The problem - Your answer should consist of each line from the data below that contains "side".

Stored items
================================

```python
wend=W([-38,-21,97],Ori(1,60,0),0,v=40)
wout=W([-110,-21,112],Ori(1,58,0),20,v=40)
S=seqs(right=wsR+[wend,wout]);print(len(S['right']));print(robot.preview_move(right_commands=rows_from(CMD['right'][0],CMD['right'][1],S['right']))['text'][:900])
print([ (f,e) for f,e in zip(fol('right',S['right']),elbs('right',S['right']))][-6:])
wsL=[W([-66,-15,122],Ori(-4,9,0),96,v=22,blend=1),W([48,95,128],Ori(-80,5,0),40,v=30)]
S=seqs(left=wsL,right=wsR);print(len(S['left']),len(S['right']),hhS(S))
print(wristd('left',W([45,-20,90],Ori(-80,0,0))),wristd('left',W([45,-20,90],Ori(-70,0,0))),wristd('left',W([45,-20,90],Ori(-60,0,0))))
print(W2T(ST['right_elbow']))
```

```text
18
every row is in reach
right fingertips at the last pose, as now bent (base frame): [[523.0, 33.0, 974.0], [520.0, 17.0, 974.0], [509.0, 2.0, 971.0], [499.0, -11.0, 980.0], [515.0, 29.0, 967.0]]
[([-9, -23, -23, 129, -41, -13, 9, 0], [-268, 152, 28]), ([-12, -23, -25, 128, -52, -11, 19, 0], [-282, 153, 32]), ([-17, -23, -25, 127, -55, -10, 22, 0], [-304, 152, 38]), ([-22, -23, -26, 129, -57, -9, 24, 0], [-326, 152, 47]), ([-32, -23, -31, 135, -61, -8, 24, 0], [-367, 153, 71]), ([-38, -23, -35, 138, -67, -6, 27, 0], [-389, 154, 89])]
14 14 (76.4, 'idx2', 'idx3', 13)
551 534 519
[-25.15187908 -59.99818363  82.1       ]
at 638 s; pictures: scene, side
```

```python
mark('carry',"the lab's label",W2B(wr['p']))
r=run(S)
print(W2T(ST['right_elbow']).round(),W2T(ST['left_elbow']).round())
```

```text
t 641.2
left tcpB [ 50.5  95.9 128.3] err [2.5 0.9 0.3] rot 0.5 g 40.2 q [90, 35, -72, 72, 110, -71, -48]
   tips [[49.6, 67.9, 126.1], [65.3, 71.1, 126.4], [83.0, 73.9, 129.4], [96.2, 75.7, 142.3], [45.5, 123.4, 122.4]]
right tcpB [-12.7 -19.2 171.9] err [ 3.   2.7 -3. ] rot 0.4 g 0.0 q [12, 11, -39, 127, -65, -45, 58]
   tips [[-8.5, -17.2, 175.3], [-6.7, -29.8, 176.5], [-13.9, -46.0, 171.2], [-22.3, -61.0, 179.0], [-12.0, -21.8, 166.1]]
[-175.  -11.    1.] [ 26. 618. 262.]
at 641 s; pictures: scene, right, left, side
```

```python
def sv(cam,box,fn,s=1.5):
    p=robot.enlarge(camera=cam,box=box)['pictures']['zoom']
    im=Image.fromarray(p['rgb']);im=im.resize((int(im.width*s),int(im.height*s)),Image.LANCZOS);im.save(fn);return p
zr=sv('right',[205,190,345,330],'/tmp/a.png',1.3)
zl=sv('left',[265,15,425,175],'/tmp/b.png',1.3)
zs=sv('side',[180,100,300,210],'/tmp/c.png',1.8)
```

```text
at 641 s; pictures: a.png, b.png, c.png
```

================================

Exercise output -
at 638 s; pictures: scene, side
at 641 s; pictures: scene, right, left, side
zs=sv('side',[180,100,300,210],'/tmp/c.png',1.8)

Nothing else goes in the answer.